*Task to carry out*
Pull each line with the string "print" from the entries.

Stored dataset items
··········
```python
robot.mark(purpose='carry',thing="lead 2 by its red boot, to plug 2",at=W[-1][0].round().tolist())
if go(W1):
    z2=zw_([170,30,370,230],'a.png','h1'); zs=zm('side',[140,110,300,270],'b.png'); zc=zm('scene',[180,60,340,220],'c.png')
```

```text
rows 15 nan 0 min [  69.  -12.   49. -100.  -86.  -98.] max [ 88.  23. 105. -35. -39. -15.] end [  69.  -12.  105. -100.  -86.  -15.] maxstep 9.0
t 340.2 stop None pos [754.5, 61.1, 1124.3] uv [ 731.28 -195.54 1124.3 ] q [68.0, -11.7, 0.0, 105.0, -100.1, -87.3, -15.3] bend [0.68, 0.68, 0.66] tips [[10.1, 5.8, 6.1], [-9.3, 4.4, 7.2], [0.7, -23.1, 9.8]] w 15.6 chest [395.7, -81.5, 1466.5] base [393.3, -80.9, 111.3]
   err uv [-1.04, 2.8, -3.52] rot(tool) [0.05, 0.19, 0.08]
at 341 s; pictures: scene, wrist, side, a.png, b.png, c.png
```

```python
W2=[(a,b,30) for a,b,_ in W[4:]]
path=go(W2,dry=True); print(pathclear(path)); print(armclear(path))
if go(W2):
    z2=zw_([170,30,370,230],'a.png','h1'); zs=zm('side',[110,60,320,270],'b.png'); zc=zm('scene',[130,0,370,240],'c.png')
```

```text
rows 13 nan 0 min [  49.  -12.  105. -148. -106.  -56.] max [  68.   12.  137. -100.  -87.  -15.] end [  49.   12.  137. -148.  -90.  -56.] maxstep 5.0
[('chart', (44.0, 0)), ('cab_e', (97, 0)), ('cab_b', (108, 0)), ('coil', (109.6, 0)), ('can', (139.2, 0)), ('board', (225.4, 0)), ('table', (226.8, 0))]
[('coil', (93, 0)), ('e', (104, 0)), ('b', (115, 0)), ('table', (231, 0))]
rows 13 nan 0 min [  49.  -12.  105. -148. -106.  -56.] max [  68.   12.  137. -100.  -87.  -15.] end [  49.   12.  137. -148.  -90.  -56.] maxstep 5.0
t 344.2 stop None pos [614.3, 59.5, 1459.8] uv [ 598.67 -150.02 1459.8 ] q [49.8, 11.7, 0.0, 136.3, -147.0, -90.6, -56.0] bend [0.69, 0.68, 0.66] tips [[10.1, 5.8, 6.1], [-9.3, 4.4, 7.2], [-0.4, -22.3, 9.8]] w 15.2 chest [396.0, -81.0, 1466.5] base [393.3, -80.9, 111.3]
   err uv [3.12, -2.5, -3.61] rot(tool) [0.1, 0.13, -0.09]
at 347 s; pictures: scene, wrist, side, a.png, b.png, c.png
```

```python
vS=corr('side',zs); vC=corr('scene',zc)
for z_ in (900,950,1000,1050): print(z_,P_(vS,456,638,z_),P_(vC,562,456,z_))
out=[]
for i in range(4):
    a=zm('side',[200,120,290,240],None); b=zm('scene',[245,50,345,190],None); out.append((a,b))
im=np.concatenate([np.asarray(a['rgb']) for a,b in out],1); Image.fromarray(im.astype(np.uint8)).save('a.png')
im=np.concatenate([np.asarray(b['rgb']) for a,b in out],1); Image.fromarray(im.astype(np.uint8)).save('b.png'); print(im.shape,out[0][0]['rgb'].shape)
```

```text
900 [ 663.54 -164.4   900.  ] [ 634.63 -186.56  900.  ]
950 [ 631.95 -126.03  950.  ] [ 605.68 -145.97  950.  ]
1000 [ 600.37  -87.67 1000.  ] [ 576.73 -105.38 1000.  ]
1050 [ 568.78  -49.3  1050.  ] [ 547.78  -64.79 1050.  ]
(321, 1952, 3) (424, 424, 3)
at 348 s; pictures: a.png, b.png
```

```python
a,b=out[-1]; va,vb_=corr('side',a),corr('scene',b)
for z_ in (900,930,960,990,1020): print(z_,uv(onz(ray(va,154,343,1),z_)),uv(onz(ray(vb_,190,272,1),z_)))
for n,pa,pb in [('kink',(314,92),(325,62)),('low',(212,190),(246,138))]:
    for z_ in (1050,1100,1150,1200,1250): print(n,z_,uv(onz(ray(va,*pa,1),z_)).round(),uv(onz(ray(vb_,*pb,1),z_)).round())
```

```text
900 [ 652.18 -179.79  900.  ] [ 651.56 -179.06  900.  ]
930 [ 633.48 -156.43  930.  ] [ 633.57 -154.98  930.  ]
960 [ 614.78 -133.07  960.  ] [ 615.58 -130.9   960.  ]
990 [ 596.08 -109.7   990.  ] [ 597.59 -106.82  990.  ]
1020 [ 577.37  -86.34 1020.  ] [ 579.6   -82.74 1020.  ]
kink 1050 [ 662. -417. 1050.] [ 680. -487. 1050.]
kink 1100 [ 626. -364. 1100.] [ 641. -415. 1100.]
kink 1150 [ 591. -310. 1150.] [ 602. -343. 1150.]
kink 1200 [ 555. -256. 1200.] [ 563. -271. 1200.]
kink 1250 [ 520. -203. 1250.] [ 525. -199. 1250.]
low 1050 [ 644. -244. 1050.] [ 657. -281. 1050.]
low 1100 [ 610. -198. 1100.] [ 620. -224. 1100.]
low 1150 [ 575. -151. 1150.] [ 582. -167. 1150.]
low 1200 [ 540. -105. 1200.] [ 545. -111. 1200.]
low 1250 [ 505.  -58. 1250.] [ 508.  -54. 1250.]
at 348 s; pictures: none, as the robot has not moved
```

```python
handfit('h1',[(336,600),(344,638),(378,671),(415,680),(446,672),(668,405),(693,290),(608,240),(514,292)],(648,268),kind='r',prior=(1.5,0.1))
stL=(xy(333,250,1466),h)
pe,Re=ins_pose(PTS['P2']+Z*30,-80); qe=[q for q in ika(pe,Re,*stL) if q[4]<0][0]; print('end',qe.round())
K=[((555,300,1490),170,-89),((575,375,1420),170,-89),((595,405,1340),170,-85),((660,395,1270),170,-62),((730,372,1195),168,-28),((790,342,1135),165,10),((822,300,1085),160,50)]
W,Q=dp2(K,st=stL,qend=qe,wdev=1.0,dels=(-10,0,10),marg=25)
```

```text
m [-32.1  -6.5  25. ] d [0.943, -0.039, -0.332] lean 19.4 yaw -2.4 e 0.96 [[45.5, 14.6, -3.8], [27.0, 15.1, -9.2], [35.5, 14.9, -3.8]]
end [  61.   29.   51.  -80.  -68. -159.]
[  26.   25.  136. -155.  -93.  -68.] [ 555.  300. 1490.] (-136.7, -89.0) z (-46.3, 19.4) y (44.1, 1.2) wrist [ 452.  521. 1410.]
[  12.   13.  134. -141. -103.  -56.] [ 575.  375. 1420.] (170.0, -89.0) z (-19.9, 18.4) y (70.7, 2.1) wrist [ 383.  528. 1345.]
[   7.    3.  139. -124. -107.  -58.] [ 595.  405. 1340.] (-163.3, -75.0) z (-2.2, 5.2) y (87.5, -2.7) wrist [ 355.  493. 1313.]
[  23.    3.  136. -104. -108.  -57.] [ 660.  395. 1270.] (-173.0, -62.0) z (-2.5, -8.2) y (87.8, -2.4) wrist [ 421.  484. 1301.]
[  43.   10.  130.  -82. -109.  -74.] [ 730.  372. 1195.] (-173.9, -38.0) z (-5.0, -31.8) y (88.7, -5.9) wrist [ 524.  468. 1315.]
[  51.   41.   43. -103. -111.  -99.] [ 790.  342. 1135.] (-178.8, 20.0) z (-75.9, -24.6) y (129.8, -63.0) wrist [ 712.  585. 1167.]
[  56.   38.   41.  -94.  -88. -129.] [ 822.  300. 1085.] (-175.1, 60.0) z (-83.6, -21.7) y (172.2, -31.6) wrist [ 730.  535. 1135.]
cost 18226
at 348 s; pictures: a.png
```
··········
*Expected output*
path=go(W2,dry=True); print(pathclear(path)); print(armclear(path))
for z_ in (900,950,1000,1050): print(z_,P_(vS,456,638,z_),P_(vC,562,456,z_))
im=np.concatenate([np.asarray(b['rgb']) for a,b in out],1); Image.fromarray(im.astype(np.uint8)).save('b.png'); print(im.shape,out[0][0]['rgb'].shape)
for z_ in (900,930,960,990,1020): print(z_,uv(onz(ray(va,154,343,1),z_)),uv(onz(ray(vb_,190,272,1),z_)))
    for z_ in (1050,1100,1150,1200,1250): print(n,z_,uv(onz(ray(va,*pa,1),z_)).round(),uv(onz(ray(vb_,*pb,1),z_)).round())
pe,Re=ins_pose(PTS['P2']+Z*30,-80); qe=[q for q in ika(pe,Re,*stL) if q[4]<0][0]; print('end',qe.round())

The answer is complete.